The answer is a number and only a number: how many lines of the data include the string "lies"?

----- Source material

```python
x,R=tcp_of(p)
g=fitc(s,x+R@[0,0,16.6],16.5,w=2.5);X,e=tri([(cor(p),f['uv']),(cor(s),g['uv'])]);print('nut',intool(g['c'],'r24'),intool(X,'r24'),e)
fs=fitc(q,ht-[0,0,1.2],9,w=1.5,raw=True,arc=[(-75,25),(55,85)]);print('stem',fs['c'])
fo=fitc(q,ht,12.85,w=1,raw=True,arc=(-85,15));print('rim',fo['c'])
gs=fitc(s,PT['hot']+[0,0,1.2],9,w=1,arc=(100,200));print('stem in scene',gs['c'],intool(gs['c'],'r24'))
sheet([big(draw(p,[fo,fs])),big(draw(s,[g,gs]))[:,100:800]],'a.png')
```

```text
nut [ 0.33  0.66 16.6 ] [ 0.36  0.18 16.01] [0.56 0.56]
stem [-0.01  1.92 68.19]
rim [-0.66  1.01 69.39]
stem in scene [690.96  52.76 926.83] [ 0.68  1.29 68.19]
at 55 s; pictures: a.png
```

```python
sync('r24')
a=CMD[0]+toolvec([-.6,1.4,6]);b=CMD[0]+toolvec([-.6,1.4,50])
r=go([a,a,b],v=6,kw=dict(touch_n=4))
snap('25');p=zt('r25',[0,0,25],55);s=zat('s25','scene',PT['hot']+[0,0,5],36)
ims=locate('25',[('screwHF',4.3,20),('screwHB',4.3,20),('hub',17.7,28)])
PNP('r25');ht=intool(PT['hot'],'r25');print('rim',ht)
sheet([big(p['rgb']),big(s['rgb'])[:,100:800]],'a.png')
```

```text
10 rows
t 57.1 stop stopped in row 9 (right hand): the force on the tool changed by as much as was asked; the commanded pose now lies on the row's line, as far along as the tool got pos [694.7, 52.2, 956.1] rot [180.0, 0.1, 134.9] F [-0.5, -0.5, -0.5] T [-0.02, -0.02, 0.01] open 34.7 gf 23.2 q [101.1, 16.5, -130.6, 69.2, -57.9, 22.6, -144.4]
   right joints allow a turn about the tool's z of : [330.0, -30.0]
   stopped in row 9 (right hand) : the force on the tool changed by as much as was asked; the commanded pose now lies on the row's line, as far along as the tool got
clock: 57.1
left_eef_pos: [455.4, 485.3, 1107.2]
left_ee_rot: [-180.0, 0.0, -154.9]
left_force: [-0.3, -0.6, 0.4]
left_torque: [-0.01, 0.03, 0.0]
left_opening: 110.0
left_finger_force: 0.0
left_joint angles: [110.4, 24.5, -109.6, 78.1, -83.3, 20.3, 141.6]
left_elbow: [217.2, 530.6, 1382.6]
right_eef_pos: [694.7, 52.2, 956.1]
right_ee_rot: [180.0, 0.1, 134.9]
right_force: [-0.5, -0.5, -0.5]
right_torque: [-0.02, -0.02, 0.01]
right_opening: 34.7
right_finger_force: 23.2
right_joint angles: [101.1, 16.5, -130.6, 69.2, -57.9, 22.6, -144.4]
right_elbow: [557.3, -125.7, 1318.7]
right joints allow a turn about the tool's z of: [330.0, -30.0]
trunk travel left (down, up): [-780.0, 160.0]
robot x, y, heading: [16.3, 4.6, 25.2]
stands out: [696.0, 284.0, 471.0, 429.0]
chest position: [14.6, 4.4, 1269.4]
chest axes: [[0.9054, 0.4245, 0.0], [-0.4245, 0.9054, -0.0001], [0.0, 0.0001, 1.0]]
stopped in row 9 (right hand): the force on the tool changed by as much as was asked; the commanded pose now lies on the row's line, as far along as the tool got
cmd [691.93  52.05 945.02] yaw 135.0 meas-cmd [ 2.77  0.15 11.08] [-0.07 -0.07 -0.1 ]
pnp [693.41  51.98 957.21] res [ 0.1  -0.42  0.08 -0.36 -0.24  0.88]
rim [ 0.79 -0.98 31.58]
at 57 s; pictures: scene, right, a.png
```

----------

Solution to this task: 3